Bisher sind dem Verteidigungsministerium zufolge bereits mehr als 12.000 polnische Soldaten an der Grenze stationiert. Auch Litauen will weiteres Militär an seine Grenze zu Belarus schicken, wie die litauische Innenministerin Agnė Bilotaitė am Montag auf einer Pressekonferenz mitteilte. Ihren Worten zufolge wollte das Kabinett darüber beraten, ob in dem Grenzgebiet der Ausnahmezustand ausgerufen wird.
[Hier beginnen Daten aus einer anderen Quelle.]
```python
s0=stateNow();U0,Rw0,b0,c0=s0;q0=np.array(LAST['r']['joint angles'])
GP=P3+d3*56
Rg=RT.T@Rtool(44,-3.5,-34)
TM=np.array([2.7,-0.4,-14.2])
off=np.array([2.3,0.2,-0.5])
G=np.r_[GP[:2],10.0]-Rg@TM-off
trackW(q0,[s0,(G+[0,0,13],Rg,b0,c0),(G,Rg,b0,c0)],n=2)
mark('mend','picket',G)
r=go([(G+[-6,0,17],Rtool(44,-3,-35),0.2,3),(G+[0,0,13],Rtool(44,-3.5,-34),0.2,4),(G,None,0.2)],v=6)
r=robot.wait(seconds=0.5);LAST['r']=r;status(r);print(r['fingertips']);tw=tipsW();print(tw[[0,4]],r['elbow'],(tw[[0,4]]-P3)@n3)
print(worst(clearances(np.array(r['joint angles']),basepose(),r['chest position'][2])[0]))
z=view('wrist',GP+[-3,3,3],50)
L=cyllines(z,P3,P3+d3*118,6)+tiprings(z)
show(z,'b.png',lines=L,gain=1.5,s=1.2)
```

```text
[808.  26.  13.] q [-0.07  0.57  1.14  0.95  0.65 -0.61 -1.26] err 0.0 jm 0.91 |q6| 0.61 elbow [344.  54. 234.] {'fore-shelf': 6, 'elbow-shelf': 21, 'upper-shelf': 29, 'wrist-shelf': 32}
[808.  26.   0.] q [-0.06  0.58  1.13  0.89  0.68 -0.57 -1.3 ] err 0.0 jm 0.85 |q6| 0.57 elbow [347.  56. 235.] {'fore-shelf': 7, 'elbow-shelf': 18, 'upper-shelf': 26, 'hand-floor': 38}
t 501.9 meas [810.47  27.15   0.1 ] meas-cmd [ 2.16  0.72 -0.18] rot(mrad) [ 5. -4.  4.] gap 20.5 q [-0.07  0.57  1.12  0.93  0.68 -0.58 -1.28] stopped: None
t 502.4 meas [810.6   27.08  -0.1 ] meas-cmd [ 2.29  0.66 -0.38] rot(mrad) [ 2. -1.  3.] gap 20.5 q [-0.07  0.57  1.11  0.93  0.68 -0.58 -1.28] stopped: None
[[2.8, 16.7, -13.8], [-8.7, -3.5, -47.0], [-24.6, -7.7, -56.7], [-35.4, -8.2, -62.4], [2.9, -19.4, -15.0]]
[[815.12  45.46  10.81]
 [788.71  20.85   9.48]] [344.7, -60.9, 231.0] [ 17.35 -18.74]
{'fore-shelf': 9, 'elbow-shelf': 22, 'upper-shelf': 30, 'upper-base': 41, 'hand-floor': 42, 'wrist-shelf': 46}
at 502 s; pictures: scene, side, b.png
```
Die Regierung des benachbarten Lettland nannte die Lage "alarmierend".

"Große Provokation"

Polen warf der belarussischen Führung am Montag vor, eine "große Provokation" vorzubereiten. "Belarus will einen bedeutenden Zwischenfall, Medienberichten zufolge möglichst mit Schüssen und Opfern", sagte Außenstaatssekretär Piotr Wawrzyk im staatlichen Radio. Polens Regierungssprecher Piotr Müller hatte zuvor gegenüber der Nachrichtenagentur PAP erklärt, es könne am Montag an der Grenze zu Belarus zur schwierigsten Situation seit Beginn der Aktionen Lukaschenkos gegen Polen kommen. Man werde weitere Grenzschutzbeamte an den entsprechenden Abschnitt schicken. Außerdem sei man im ständigen Kontakt mit der EU-Grenzschutzagentur Frontex. Das Verteidigungsministerium veröffentlichte Luftaufnahmen, die eine große Menschenmenge in der Nähe der Grenze zeigten. Die polnische Regierung berief einen Krisenstab ein.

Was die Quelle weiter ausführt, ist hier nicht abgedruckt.